Intel CEO Lip-Bu Tan said it plainly in February 2026: no relief on the AI capacity crunch until 2028. That is six more quarters of constrained GPUs, power, data centers, memory, and CPUs. Sam Altman said OpenAI was out of GPUs in February 2025. Oracle's Safra Catz said customers were being waved off or scheduled into the future in March 2025. Microsoft's Satya Nadella admitted in October 2025 that chips were sitting in inventory because there was no power to run them. Sundar Pichai called capacity the top question keeping Alphabet up at night in February 2026. This is not a single company's problem. It is a structural ceiling.
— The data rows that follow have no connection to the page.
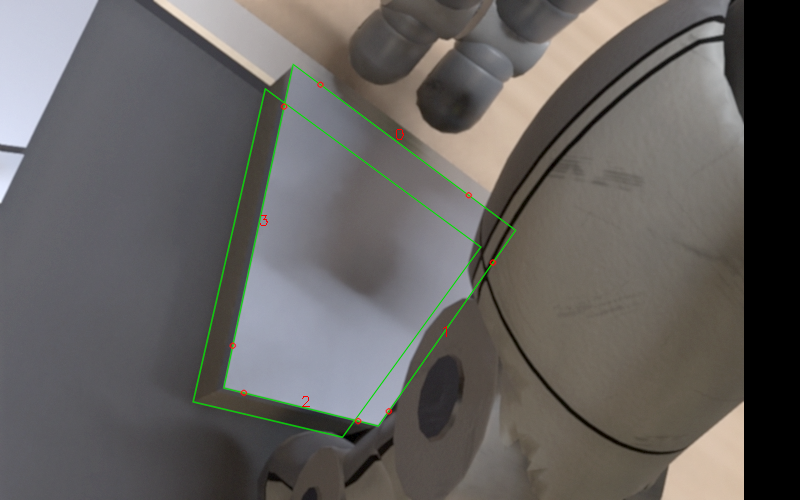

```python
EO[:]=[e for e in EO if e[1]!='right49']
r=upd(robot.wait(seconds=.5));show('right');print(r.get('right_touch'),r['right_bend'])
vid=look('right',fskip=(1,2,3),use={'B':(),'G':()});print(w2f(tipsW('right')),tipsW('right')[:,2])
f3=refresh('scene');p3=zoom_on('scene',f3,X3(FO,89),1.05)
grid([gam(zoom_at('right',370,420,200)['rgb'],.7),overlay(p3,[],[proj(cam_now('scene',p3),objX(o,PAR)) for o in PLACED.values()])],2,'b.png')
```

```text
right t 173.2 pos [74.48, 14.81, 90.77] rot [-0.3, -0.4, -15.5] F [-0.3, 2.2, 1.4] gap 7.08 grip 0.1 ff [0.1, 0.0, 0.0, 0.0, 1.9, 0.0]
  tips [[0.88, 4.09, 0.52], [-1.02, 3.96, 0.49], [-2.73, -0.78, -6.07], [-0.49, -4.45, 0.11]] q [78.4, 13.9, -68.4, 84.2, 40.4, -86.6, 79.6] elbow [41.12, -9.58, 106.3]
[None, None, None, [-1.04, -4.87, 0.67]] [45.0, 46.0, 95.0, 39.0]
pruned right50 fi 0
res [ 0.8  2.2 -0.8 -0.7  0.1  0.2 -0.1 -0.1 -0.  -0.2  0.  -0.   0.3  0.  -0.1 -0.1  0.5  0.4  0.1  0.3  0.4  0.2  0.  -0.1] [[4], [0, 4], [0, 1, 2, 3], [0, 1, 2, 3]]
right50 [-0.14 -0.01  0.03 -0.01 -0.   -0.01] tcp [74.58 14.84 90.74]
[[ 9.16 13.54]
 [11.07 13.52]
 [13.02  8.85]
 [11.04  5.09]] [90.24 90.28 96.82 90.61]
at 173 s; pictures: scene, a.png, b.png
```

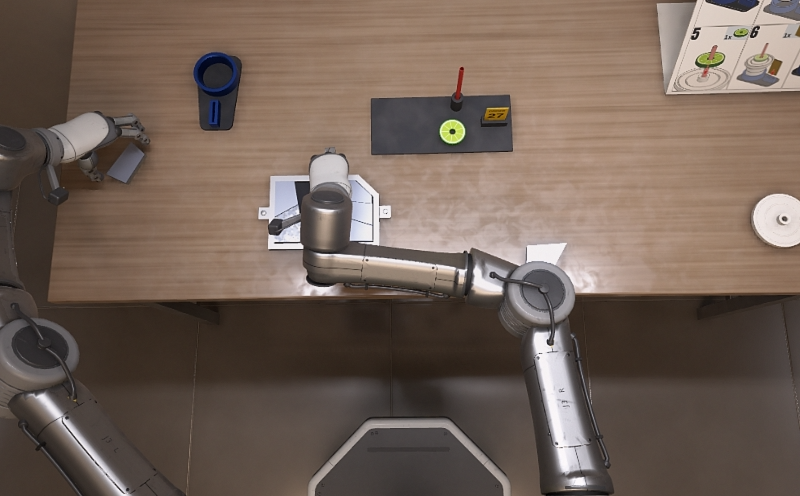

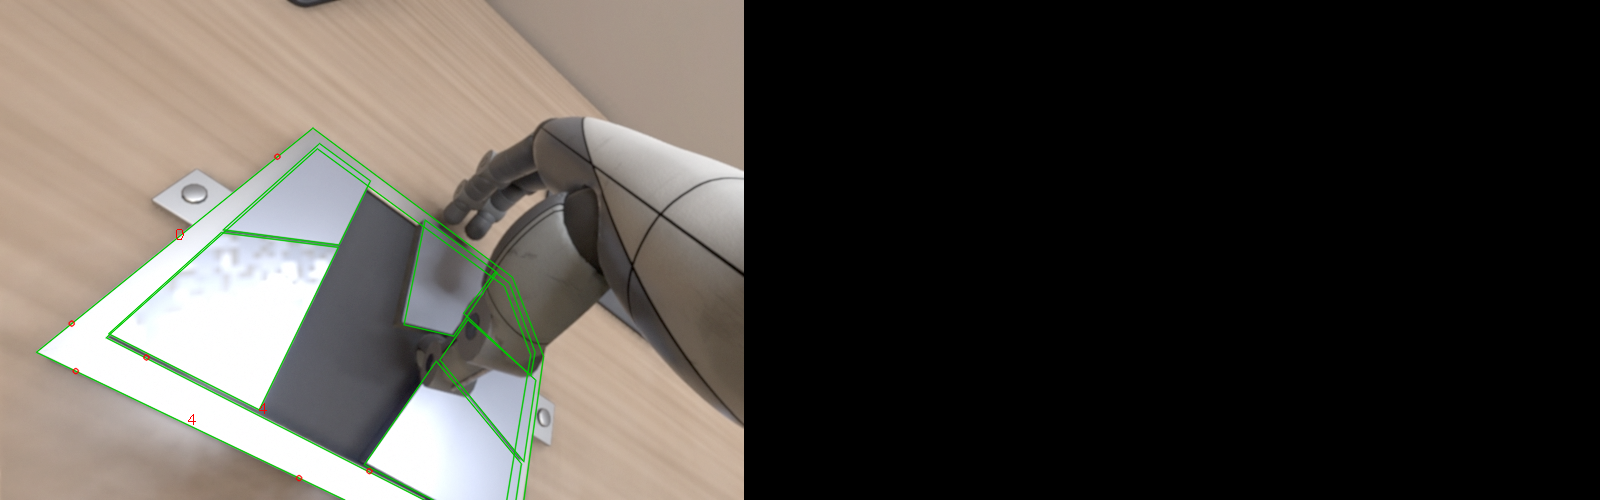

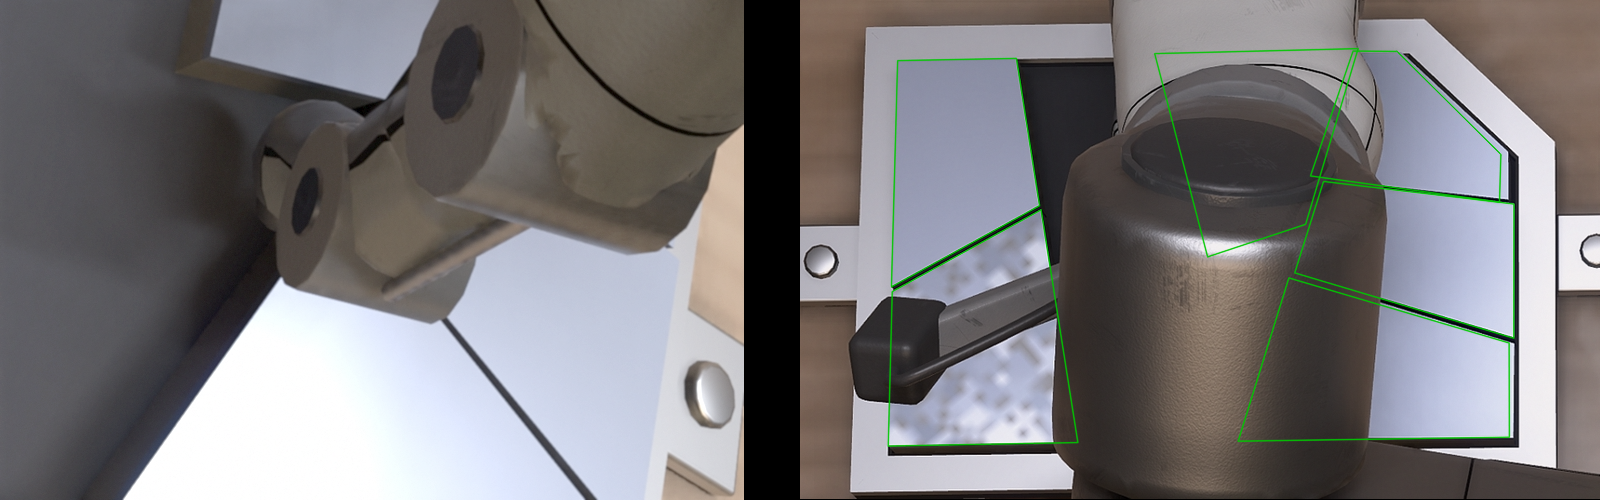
The downstream consequence is rationing. Inference prices, which have been largely subsidized and static, will rise. Enterprises will be forced to decide which teams get frontier models and which get something smaller or nothing at all. Not every CRM update requires a trillion-parameter model. Marketing gets this much compute, sales gets that much, engineering probably gets more. That prioritization framework does not exist at most companies yet, and building it will be painful.

The piece is worth reading in full because Tunguz does not stop at the problem. He traces the logical chain: constraint forces optimization, optimization accelerates open source adoption, and smaller models become the default for most workloads. The question he poses is simple and worth sitting with: what happens to your business when your AI does not answer?